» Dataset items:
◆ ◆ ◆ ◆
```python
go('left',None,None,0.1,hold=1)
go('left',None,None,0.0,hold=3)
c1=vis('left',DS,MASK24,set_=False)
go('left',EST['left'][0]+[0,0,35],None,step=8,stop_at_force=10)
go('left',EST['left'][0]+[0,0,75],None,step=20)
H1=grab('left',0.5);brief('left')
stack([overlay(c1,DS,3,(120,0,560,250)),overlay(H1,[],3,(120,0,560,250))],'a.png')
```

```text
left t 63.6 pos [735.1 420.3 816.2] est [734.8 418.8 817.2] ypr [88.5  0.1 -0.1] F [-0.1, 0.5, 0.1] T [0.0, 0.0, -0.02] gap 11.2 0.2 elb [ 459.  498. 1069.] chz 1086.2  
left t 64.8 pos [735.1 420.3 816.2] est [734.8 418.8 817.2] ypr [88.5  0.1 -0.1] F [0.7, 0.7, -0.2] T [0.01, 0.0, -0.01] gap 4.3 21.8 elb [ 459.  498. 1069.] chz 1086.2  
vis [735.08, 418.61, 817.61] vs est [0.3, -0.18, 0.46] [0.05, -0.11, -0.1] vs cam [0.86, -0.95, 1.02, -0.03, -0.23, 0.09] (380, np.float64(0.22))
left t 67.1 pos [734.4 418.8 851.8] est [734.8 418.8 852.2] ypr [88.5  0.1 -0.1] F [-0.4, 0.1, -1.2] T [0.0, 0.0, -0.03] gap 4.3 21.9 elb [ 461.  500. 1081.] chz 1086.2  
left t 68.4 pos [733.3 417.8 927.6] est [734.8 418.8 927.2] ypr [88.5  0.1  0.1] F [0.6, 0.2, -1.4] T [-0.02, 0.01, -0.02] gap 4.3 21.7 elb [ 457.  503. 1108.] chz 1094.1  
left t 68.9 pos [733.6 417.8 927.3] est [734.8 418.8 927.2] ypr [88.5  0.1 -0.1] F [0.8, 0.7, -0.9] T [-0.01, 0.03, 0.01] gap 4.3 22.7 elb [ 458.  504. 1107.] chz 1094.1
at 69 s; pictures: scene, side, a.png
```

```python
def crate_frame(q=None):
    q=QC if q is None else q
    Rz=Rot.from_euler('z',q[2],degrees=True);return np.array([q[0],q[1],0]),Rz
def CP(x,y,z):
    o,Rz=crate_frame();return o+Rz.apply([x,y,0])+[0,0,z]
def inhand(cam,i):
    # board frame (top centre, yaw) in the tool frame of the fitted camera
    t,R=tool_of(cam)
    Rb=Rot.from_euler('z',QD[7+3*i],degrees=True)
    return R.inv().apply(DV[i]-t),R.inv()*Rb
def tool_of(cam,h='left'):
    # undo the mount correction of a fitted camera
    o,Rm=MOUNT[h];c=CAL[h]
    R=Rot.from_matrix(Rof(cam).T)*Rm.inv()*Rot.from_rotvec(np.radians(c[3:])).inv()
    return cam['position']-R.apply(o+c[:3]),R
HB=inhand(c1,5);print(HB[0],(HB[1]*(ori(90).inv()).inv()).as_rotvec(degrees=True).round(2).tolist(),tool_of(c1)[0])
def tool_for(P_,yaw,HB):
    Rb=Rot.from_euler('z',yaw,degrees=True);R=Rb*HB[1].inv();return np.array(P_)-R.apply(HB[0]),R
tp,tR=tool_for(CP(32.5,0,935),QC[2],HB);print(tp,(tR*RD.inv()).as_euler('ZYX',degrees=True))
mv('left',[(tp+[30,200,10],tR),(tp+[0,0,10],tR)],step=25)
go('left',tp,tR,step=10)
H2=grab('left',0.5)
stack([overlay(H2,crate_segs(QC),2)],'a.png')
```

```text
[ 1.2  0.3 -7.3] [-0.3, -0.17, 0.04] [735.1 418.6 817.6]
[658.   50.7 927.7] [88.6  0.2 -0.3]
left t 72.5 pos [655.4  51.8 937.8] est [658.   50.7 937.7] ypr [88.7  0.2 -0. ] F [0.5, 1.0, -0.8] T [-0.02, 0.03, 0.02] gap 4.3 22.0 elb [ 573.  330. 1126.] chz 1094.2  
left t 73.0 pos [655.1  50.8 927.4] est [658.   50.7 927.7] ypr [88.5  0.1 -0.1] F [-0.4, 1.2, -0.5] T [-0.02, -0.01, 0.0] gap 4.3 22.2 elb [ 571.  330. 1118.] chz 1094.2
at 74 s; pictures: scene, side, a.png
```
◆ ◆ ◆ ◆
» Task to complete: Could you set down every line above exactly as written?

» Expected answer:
```python
go('left',None,None,0.1,hold=1)
go('left',None,None,0.0,hold=3)
c1=vis('left',DS,MASK24,set_=False)
go('left',EST['left'][0]+[0,0,35],None,step=8,stop_at_force=10)
go('left',EST['left'][0]+[0,0,75],None,step=20)
H1=grab('left',0.5);brief('left')
stack([overlay(c1,DS,3,(120,0,560,250)),overlay(H1,[],3,(120,0,560,250))],'a.png')
```

```text
left t 63.6 pos [735.1 420.3 816.2] est [734.8 418.8 817.2] ypr [88.5  0.1 -0.1] F [-0.1, 0.5, 0.1] T [0.0, 0.0, -0.02] gap 11.2 0.2 elb [ 459.  498. 1069.] chz 1086.2  
left t 64.8 pos [735.1 420.3 816.2] est [734.8 418.8 817.2] ypr [88.5  0.1 -0.1] F [0.7, 0.7, -0.2] T [0.01, 0.0, -0.01] gap 4.3 21.8 elb [ 459.  498. 1069.] chz 1086.2  
vis [735.08, 418.61, 817.61] vs est [0.3, -0.18, 0.46] [0.05, -0.11, -0.1] vs cam [0.86, -0.95, 1.02, -0.03, -0.23, 0.09] (380, np.float64(0.22))
left t 67.1 pos [734.4 418.8 851.8] est [734.8 418.8 852.2] ypr [88.5  0.1 -0.1] F [-0.4, 0.1, -1.2] T [0.0, 0.0, -0.03] gap 4.3 21.9 elb [ 461.  500. 1081.] chz 1086.2  
left t 68.4 pos [733.3 417.8 927.6] est [734.8 418.8 927.2] ypr [88.5  0.1  0.1] F [0.6, 0.2, -1.4] T [-0.02, 0.01, -0.02] gap 4.3 21.7 elb [ 457.  503. 1108.] chz 1094.1  
left t 68.9 pos [733.6 417.8 927.3] est [734.8 418.8 927.2] ypr [88.5  0.1 -0.1] F [0.8, 0.7, -0.9] T [-0.01, 0.03, 0.01] gap 4.3 22.7 elb [ 458.  504. 1107.] chz 1094.1
at 69 s; pictures: scene, side, a.png
```

```python
def crate_frame(q=None):
    q=QC if q is None else q
    Rz=Rot.from_euler('z',q[2],degrees=True);return np.array([q[0],q[1],0]),Rz
def CP(x,y,z):
    o,Rz=crate_frame();return o+Rz.apply([x,y,0])+[0,0,z]
def inhand(cam,i):
    # board frame (top centre, yaw) in the tool frame of the fitted camera
    t,R=tool_of(cam)
    Rb=Rot.from_euler('z',QD[7+3*i],degrees=True)
    return R.inv().apply(DV[i]-t),R.inv()*Rb
def tool_of(cam,h='left'):
    # undo the mount correction of a fitted camera
    o,Rm=MOUNT[h];c=CAL[h]
    R=Rot.from_matrix(Rof(cam).T)*Rm.inv()*Rot.from_rotvec(np.radians(c[3:])).inv()
    return cam['position']-R.apply(o+c[:3]),R
HB=inhand(c1,5);print(HB[0],(HB[1]*(ori(90).inv()).inv()).as_rotvec(degrees=True).round(2).tolist(),tool_of(c1)[0])
def tool_for(P_,yaw,HB):
    Rb=Rot.from_euler('z',yaw,degrees=True);R=Rb*HB[1].inv();return np.array(P_)-R.apply(HB[0]),R
tp,tR=tool_for(CP(32.5,0,935),QC[2],HB);print(tp,(tR*RD.inv()).as_euler('ZYX',degrees=True))
mv('left',[(tp+[30,200,10],tR),(tp+[0,0,10],tR)],step=25)
go('left',tp,tR,step=10)
H2=grab('left',0.5)
stack([overlay(H2,crate_segs(QC),2)],'a.png')
```

```text
[ 1.2  0.3 -7.3] [-0.3, -0.17, 0.04] [735.1 418.6 817.6]
[658.   50.7 927.7] [88.6  0.2 -0.3]
left t 72.5 pos [655.4  51.8 937.8] est [658.   50.7 937.7] ypr [88.7  0.2 -0. ] F [0.5, 1.0, -0.8] T [-0.02, 0.03, 0.02] gap 4.3 22.0 elb [ 573.  330. 1126.] chz 1094.2  
left t 73.0 pos [655.1  50.8 927.4] est [658.   50.7 927.7] ypr [88.5  0.1 -0.1] F [-0.4, 1.2, -0.5] T [-0.02, -0.01, 0.0] gap 4.3 22.2 elb [ 571.  330. 1118.] chz 1094.2
at 74 s; pictures: scene, side, a.png
```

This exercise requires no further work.